The village of Nebej is high in the mountains of Guatemala above Sacapulas. In the centre of the village is an adobe cathedral with a single tower rising to the bell platform. Each morning an Indian climbs the circular stairs and begins a symphony on the two bronze bells. The smaller is cracked and neither has a striker. He uses a wooden stick to play a complex of sonic patterns that weave into the echoes from the mountains. The tower walls are covered with pencilled poems. The poems describe a lover’s body.

A bell not yet a bell must be a manikin for a bell’s body, a clay memory of an adobe cathedral and a signal for what must eventually be a call sign and a discipline device. The bell has heralded the siren on the factory wall, the school and the prison. I hear a bell in every foghorn, auto horn, air raid and fire alarm. The telephone rings, the crossing gate falls, I am awakened, warned and informed as the sonar scans, scans by body, my social body, my physical world and the air sings with discipline as the atoms are constantly re-ordered.

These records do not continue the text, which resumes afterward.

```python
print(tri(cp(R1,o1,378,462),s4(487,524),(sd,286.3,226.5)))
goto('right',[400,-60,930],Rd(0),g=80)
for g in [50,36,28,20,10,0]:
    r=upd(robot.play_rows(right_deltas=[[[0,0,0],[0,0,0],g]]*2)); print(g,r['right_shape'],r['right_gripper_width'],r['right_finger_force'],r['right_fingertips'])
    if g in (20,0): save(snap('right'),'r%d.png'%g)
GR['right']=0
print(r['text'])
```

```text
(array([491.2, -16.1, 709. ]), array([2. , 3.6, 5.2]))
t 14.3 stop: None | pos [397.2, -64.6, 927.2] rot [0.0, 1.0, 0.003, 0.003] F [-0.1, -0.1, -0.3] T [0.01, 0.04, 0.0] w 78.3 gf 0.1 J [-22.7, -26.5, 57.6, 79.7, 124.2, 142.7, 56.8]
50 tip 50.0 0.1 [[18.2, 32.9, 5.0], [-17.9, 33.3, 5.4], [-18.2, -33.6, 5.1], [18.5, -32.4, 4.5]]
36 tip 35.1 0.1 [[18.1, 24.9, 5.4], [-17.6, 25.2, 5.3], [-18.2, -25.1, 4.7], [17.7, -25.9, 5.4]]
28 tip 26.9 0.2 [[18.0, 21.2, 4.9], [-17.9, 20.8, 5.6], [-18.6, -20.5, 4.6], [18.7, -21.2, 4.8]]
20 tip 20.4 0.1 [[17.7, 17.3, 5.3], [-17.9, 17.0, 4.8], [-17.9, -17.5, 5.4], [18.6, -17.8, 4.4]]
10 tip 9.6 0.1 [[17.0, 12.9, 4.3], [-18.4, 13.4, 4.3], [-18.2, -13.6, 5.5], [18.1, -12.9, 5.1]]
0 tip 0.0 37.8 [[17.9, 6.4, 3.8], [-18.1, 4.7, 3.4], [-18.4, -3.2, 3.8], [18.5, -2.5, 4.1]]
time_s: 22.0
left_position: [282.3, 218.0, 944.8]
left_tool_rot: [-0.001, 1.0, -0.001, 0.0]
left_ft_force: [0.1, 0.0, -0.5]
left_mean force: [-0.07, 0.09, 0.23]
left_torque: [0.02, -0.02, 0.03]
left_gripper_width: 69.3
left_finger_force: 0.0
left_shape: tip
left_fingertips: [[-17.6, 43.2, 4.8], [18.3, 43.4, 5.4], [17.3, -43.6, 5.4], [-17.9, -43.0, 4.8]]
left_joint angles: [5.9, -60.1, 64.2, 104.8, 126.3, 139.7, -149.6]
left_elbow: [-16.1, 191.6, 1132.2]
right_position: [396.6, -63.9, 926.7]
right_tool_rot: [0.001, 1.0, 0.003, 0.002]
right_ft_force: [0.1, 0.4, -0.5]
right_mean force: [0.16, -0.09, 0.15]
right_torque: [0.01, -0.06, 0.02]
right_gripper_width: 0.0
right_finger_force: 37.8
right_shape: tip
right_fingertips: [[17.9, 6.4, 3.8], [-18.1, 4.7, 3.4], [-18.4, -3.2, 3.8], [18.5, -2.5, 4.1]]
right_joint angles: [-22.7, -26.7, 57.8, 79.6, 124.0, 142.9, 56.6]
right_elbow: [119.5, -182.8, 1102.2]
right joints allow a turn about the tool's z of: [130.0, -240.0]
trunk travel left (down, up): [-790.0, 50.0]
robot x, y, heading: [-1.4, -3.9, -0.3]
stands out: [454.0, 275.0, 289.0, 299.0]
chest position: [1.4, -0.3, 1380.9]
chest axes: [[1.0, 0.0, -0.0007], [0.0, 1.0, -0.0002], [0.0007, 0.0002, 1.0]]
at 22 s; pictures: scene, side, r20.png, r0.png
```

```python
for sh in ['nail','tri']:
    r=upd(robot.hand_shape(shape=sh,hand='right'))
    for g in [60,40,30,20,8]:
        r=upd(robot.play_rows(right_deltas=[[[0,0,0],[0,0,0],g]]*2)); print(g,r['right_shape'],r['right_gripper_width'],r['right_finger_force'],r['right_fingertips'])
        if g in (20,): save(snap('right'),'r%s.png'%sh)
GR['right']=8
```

A long rope has been stretched from the bell tower to the courtyard, where it is firmly staked. Small bags of gunpowder are fused and dropped into vertical pipes. A dry wind fans the smoke and paper shreds of many explosions. The noise is constant.

The rope passes through the clay body of a white horse mounted by a manikin of a Conquistador’s body. He and the horse are facing away from the bell tower and are pulled slowly backward, up the rope to the tower, but not quite reaching the bell before returning down the incline at the same measured pace. This celebration is slowly repeated through the day and re-cycled over the next three days. It is repeated each year and has come to be both expected and recalled.